Dr Oselin on a Subgroup Analysis of the PEARLS/KEYNOTE-091 Trial in NSCLC

Kersti Oselin, MD, PhD, medical oncologist, North-Estonian Regional Hospital Cancer Center, discusses a subgroup analysis from the phase 3 PEARLS/KEYNOTE-091 study (NCT02504372) of pembrolizumab (Keytruda) in patients with early-stage non‒small-cell lung cancer (NSCLC) following resection.

The randomized, triple-blind phase 3 study evaluated adjuvant pembrolizumab vs placebo in patients with completely resected stage IB to stage IIIA NSCLC. Patients were allowed to receive adjuvant chemotherapy prior to randomization, and the subgroup analysis examined outcomes of those patients who underwent adjuvant chemotherapy. Of the 1177 in the intent-to-treat population, 1010 patients received adjuvant chemotherapy, including 506 in the pembrolizumab arm and 504 in the placebo arm.

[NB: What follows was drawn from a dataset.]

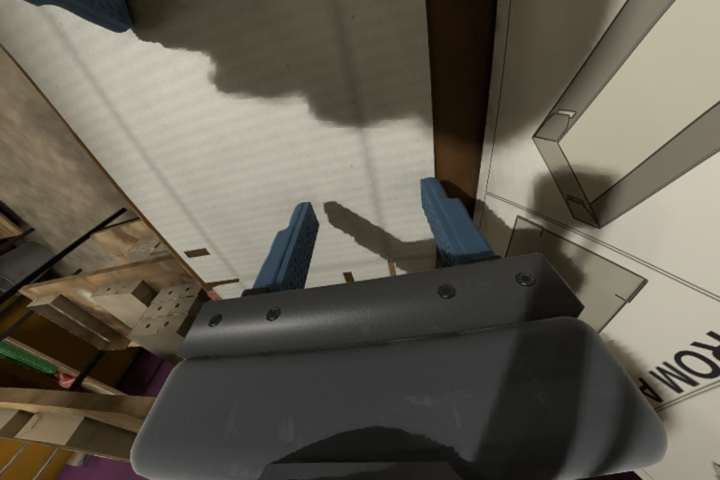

The median disease-free survival (DFS) was 58.7 months (95% CI, 39.2–not reached [NR]) for patients who received pembrolizumab vs 34.9 months (95% CI, 28.6-NR) for those who received placebo (HR, 0.73; 95% CI, 0.60-0.89). The DFS benefit was observed for pembrolizumab vs placebo across different subgroups of patients who received adjuvant chemotherapy, including PD-L1 expression level, stage, age, gender, and histology, Oselin says.

Oselin points out that the study was initiated in 2015, and testing for EGFR mutations was conducted only on a small subset of patients. Although the subgroup analysis showed that this small subset of EGFR-positive patients experienced a benefit with pembrolizumab vs placebo, Oselin concludes that she would not suggest that patients harboring EGFR mutations should receive immunotherapy.